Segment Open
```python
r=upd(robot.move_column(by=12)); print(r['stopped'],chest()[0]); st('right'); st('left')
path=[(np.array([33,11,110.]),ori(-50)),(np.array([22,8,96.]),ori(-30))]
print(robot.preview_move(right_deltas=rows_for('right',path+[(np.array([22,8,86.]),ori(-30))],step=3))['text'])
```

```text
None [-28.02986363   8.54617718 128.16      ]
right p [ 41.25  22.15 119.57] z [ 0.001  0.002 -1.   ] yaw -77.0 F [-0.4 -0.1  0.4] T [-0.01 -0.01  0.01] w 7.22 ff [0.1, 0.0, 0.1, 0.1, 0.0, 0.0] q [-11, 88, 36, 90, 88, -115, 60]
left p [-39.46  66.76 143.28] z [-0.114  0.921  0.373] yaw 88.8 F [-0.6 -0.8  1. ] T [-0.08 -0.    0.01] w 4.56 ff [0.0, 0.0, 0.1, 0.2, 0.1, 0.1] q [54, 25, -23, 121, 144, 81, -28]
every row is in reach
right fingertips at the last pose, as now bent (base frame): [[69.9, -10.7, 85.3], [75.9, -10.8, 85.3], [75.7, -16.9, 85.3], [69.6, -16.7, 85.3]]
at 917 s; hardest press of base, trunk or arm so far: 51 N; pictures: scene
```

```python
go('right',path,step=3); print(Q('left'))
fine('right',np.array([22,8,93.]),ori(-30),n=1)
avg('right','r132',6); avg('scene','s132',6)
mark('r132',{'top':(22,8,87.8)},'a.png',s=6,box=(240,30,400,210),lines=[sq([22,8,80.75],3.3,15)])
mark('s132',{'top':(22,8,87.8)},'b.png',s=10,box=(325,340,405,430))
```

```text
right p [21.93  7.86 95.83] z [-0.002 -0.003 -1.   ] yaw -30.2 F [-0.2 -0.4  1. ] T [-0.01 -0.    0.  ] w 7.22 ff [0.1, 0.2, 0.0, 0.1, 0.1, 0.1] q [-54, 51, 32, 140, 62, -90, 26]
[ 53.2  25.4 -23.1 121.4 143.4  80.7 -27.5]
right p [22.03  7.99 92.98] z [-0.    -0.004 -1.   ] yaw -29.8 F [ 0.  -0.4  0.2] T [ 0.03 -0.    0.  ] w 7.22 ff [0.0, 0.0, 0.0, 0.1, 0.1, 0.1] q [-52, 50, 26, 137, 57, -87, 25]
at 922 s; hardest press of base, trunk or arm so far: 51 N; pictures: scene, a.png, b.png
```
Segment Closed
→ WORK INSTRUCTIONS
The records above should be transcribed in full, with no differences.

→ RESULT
```python
r=upd(robot.move_column(by=12)); print(r['stopped'],chest()[0]); st('right'); st('left')
path=[(np.array([33,11,110.]),ori(-50)),(np.array([22,8,96.]),ori(-30))]
print(robot.preview_move(right_deltas=rows_for('right',path+[(np.array([22,8,86.]),ori(-30))],step=3))['text'])
```

```text
None [-28.02986363   8.54617718 128.16      ]
right p [ 41.25  22.15 119.57] z [ 0.001  0.002 -1.   ] yaw -77.0 F [-0.4 -0.1  0.4] T [-0.01 -0.01  0.01] w 7.22 ff [0.1, 0.0, 0.1, 0.1, 0.0, 0.0] q [-11, 88, 36, 90, 88, -115, 60]
left p [-39.46  66.76 143.28] z [-0.114  0.921  0.373] yaw 88.8 F [-0.6 -0.8  1. ] T [-0.08 -0.    0.01] w 4.56 ff [0.0, 0.0, 0.1, 0.2, 0.1, 0.1] q [54, 25, -23, 121, 144, 81, -28]
every row is in reach
right fingertips at the last pose, as now bent (base frame): [[69.9, -10.7, 85.3], [75.9, -10.8, 85.3], [75.7, -16.9, 85.3], [69.6, -16.7, 85.3]]
at 917 s; hardest press of base, trunk or arm so far: 51 N; pictures: scene
```

```python
go('right',path,step=3); print(Q('left'))
fine('right',np.array([22,8,93.]),ori(-30),n=1)
avg('right','r132',6); avg('scene','s132',6)
mark('r132',{'top':(22,8,87.8)},'a.png',s=6,box=(240,30,400,210),lines=[sq([22,8,80.75],3.3,15)])
mark('s132',{'top':(22,8,87.8)},'b.png',s=10,box=(325,340,405,430))
```

```text
right p [21.93  7.86 95.83] z [-0.002 -0.003 -1.   ] yaw -30.2 F [-0.2 -0.4  1. ] T [-0.01 -0.    0.  ] w 7.22 ff [0.1, 0.2, 0.0, 0.1, 0.1, 0.1] q [-54, 51, 32, 140, 62, -90, 26]
[ 53.2  25.4 -23.1 121.4 143.4  80.7 -27.5]
right p [22.03  7.99 92.98] z [-0.    -0.004 -1.   ] yaw -29.8 F [ 0.  -0.4  0.2] T [ 0.03 -0.    0.  ] w 7.22 ff [0.0, 0.0, 0.0, 0.1, 0.1, 0.1] q [-52, 50, 26, 137, 57, -87, 25]
at 922 s; hardest press of base, trunk or arm so far: 51 N; pictures: scene, a.png, b.png
```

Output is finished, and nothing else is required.